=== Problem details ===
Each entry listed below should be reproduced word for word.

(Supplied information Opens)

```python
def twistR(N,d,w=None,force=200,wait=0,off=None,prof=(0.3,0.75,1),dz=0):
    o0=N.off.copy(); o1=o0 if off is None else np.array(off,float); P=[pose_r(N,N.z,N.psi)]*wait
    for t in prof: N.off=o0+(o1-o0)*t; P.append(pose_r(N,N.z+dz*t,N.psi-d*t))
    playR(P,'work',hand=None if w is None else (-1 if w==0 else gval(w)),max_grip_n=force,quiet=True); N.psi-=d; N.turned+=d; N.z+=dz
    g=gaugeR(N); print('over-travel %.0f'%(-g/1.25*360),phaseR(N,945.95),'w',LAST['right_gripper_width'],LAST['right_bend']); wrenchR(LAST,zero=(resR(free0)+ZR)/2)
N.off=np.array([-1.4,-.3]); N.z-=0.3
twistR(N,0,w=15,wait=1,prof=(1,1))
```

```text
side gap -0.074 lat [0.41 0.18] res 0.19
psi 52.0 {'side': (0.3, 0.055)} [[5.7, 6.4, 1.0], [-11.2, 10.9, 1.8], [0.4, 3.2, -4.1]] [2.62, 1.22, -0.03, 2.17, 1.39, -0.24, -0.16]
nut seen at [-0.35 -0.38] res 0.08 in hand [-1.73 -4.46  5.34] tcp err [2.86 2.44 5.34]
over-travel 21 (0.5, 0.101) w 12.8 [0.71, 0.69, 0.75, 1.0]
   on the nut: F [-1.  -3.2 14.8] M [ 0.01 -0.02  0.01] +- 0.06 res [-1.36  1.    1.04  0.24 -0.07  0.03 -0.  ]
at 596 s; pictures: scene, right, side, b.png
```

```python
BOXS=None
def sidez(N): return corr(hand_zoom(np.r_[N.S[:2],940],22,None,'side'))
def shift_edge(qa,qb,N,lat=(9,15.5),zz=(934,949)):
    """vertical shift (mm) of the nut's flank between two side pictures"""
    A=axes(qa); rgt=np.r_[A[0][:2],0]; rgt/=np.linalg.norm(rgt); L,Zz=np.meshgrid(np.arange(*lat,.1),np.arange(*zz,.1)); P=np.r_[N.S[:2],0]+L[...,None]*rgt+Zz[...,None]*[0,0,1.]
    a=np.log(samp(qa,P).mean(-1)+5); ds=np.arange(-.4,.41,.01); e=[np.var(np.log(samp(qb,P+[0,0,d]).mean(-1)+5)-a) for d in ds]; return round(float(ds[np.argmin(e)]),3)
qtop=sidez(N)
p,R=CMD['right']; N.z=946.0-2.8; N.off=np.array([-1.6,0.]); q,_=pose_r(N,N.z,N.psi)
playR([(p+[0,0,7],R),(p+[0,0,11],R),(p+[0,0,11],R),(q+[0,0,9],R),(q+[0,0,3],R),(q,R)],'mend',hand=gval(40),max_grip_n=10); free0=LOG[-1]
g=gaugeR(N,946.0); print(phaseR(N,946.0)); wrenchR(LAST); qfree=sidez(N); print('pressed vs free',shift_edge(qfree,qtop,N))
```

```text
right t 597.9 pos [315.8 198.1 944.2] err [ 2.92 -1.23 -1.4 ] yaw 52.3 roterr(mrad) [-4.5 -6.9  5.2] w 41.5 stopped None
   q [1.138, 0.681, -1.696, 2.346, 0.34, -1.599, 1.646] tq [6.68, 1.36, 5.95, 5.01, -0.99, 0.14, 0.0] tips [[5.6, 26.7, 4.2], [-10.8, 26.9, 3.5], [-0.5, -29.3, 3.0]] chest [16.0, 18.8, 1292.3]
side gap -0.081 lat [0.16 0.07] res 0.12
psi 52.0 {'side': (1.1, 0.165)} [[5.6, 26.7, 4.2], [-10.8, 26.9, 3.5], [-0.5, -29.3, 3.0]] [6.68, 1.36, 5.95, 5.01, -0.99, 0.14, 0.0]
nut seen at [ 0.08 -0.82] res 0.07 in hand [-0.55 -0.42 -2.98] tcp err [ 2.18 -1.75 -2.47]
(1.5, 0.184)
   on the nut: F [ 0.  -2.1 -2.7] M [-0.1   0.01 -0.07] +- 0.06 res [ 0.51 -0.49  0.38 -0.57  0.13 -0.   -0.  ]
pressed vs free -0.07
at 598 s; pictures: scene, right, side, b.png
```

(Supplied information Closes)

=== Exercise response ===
```python
def twistR(N,d,w=None,force=200,wait=0,off=None,prof=(0.3,0.75,1),dz=0):
    o0=N.off.copy(); o1=o0 if off is None else np.array(off,float); P=[pose_r(N,N.z,N.psi)]*wait
    for t in prof: N.off=o0+(o1-o0)*t; P.append(pose_r(N,N.z+dz*t,N.psi-d*t))
    playR(P,'work',hand=None if w is None else (-1 if w==0 else gval(w)),max_grip_n=force,quiet=True); N.psi-=d; N.turned+=d; N.z+=dz
    g=gaugeR(N); print('over-travel %.0f'%(-g/1.25*360),phaseR(N,945.95),'w',LAST['right_gripper_width'],LAST['right_bend']); wrenchR(LAST,zero=(resR(free0)+ZR)/2)
N.off=np.array([-1.4,-.3]); N.z-=0.3
twistR(N,0,w=15,wait=1,prof=(1,1))
```

```text
side gap -0.074 lat [0.41 0.18] res 0.19
psi 52.0 {'side': (0.3, 0.055)} [[5.7, 6.4, 1.0], [-11.2, 10.9, 1.8], [0.4, 3.2, -4.1]] [2.62, 1.22, -0.03, 2.17, 1.39, -0.24, -0.16]
nut seen at [-0.35 -0.38] res 0.08 in hand [-1.73 -4.46  5.34] tcp err [2.86 2.44 5.34]
over-travel 21 (0.5, 0.101) w 12.8 [0.71, 0.69, 0.75, 1.0]
   on the nut: F [-1.  -3.2 14.8] M [ 0.01 -0.02  0.01] +- 0.06 res [-1.36  1.    1.04  0.24 -0.07  0.03 -0.  ]
at 596 s; pictures: scene, right, side, b.png
```

```python
BOXS=None
def sidez(N): return corr(hand_zoom(np.r_[N.S[:2],940],22,None,'side'))
def shift_edge(qa,qb,N,lat=(9,15.5),zz=(934,949)):
    """vertical shift (mm) of the nut's flank between two side pictures"""
    A=axes(qa); rgt=np.r_[A[0][:2],0]; rgt/=np.linalg.norm(rgt); L,Zz=np.meshgrid(np.arange(*lat,.1),np.arange(*zz,.1)); P=np.r_[N.S[:2],0]+L[...,None]*rgt+Zz[...,None]*[0,0,1.]
    a=np.log(samp(qa,P).mean(-1)+5); ds=np.arange(-.4,.41,.01); e=[np.var(np.log(samp(qb,P+[0,0,d]).mean(-1)+5)-a) for d in ds]; return round(float(ds[np.argmin(e)]),3)
qtop=sidez(N)
p,R=CMD['right']; N.z=946.0-2.8; N.off=np.array([-1.6,0.]); q,_=pose_r(N,N.z,N.psi)
playR([(p+[0,0,7],R),(p+[0,0,11],R),(p+[0,0,11],R),(q+[0,0,9],R),(q+[0,0,3],R),(q,R)],'mend',hand=gval(40),max_grip_n=10); free0=LOG[-1]
g=gaugeR(N,946.0); print(phaseR(N,946.0)); wrenchR(LAST); qfree=sidez(N); print('pressed vs free',shift_edge(qfree,qtop,N))
```

```text
right t 597.9 pos [315.8 198.1 944.2] err [ 2.92 -1.23 -1.4 ] yaw 52.3 roterr(mrad) [-4.5 -6.9  5.2] w 41.5 stopped None
   q [1.138, 0.681, -1.696, 2.346, 0.34, -1.599, 1.646] tq [6.68, 1.36, 5.95, 5.01, -0.99, 0.14, 0.0] tips [[5.6, 26.7, 4.2], [-10.8, 26.9, 3.5], [-0.5, -29.3, 3.0]] chest [16.0, 18.8, 1292.3]
side gap -0.081 lat [0.16 0.07] res 0.12
psi 52.0 {'side': (1.1, 0.165)} [[5.6, 26.7, 4.2], [-10.8, 26.9, 3.5], [-0.5, -29.3, 3.0]] [6.68, 1.36, 5.95, 5.01, -0.99, 0.14, 0.0]
nut seen at [ 0.08 -0.82] res 0.07 in hand [-0.55 -0.42 -2.98] tcp err [ 2.18 -1.75 -2.47]
(1.5, 0.184)
   on the nut: F [ 0.  -2.1 -2.7] M [-0.1   0.01 -0.07] +- 0.06 res [ 0.51 -0.49  0.38 -0.57  0.13 -0.   -0.  ]
pressed vs free -0.07
at 598 s; pictures: scene, right, side, b.png
```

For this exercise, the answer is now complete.